Le 18 mars 2018, la ville d’Afrin défendue par les Kurdes du YPD (Unités de protection du peuple) est tombée entre les mains de l’armée turque et de son allié syrien, l’Armée syrienne libre. Aux yeux d’Erdoğan, il s’agissait d’éviter à tout prix la même situation qu’à Kobané. Les Kurdes s’étaient emparés de la ville, formant un territoire kurde uni dans le nord de la Syrie. Cette crainte stratégique explique l’ampleur de l’investissement militaire pour reprendre la ville aux Kurdes. Le nom donné à l’opération, « Rameau d’olivier », évoque une entreprise libératrice et pacificatrice.

L’université attaquée

L’atmosphère liberticide en Turquie s’est considérablement accentuée depuis le référendum de 2017 et la chasse aux professeurs critiquant le pouvoir. L’omnipotence de la muselière présidentielle se manifeste par la répression de toute activité critique des décisions du gouvernement, et par une vaste entreprise de propagande criminalisant les Kurdes. Ainsi, toute forme de pacifisme est vue comme une manifestation de sympathie envers les Kurdes et dûment réprimée par des arrestations.

Le lendemain de la prise d’Afrin par les forces turques, des « activistes islamistes »[2] de l’université offraient sur le campus des desserts à tout le monde afin de célébrer la victoire. Immédiatement des étudiants refusant toute forme de guerre se rassemblent et brandissent des panneaux: « La guerre et l’occupation ne peuvent être célébrées ». Afin de ne pas créer de heurts, le doyen de l’université décide d’intervenir et convainc les premiers de s’en aller. C’est à partir de ce moment que les attaques envers les étudiants refusant la célébration commencent. Les réseaux sociaux et certains médias engagent un lynchage massif.

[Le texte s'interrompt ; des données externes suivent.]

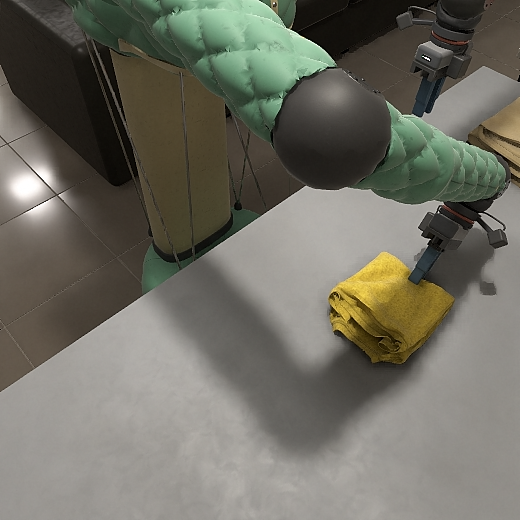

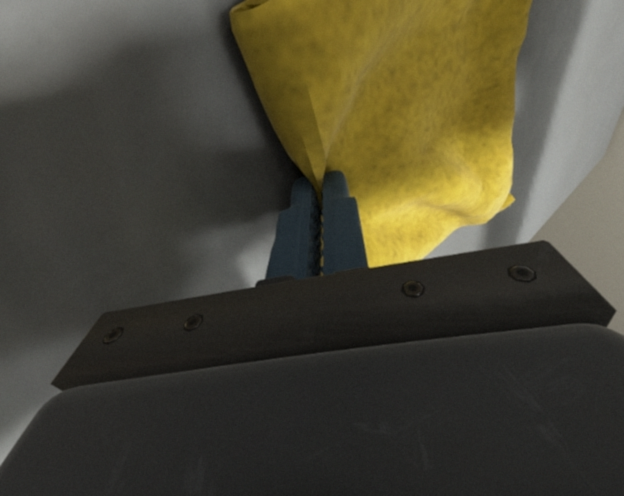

En témoignent les propos tenus par le président Erdoğan :

« Puisqu’il y a des terroristes dans l’Université du Bosphore qui nuisent à l’image de l’institution, nous les trouverons grâce aux analyses vidéo et nous ferons le nécessaire. »

Erdoğan met en place un système politique et social dans lequel chaque opposition au pouvoir est accusée de terrorisme. La guerre devient donc nécessaire à la pérennisation, déjà bien avancée, de son pouvoir. L’AKP (parti du président, Parti de la justice et du développement) utilise la bataille et la prise d’Afrin pour supprimer toute velléité de contestation. Le YOK (Conseil Supérieur de l’Éducation) a été saisi afin qu’ils autorisent l’éviction des étudiants de l’université. Si c’est accordé, la suppression totale des voix anti-bellicistes et anti-AKP serait bien plus aisée pour le pouvoir. À cela s’ajoute la pression sociale puisque des sympathisants de l’AKP viennent fréquemment devant l’université les provoquer en les injuriant de « terroristes » et de «traîtres à la patrie». Ils les accusent de trahir la commémoration des martyrs.

Arrestation des étudiants

Tilbe Akan, étudiante victime de la violence sociale et policière, a rencontré des membres de la rédaction afin d’expliquer le déroulement des évènements. Elle a tenu à être nommée. Elle explique que cela fait plusieurs mois que l’on retrouve des policiers devant et dans les universités, afin de surveiller toutes les activités susceptibles de basculer vers la révolte. Cette surveillance est soutenue par des étudiants pro-AKP qui n’hésitent pas à dénoncer à la police ou sur des sites pro-AKP, les noms des étudiants de gauche qui critiquent le pouvoir ou la guerre. La semaine dernière, ce sont onze étudiants qui ont été placés en détention relate le journal Dokuz8news. Avant ces derniers, dix furent détenus puis relâchés. Dans un communiqué, l’avocat Engin Kara explique que la police est particulièrement violente avec les femmes et leur met une pression psychologique plus forte qu’aux hommes. Tout est mis en œuvre pour effrayer ces jeunes. Tilbe décrit le moment où sept d’entre-eux ont été placés et frappés dans un bus pénitencier qui faisait simplement le tour de l’université. Avec effroi, elle explique que les policiers leur ont bandé les yeux, avant de les toucher, insulter et frapper. Depuis une semaine et demie, la police effectue des raids, à cinq heures du matin, dans les appartements de l’université pour emmener les étudiants avec eux. D’autres étudiants détenus ont été battus et des jeunes femmes ont subi des attouchements sexuels. Pour cette raison, l’étudiante ne dort plus dans son appartement. Le lendemain de ces raids, le doyen de l’université décide de poursuivre en justice la police car elle n’a pas le droit de s’en prendre aux étudiants dans l’enceinte de l’université. Pour répondre aux multiples attaques de la police, les étudiants défilent avec le slogan « The university will not obey ». Des conférences de presse données par diverses organisations de défense s’insurgent contre la répression.  Le doyen de l’université dénonce ces accusations outrageuses :

«On ne peut pas poursuivre en justice quelqu’un pour avoir des opinions, on ne peut qualifier de terroriste sans une décision judiciaire »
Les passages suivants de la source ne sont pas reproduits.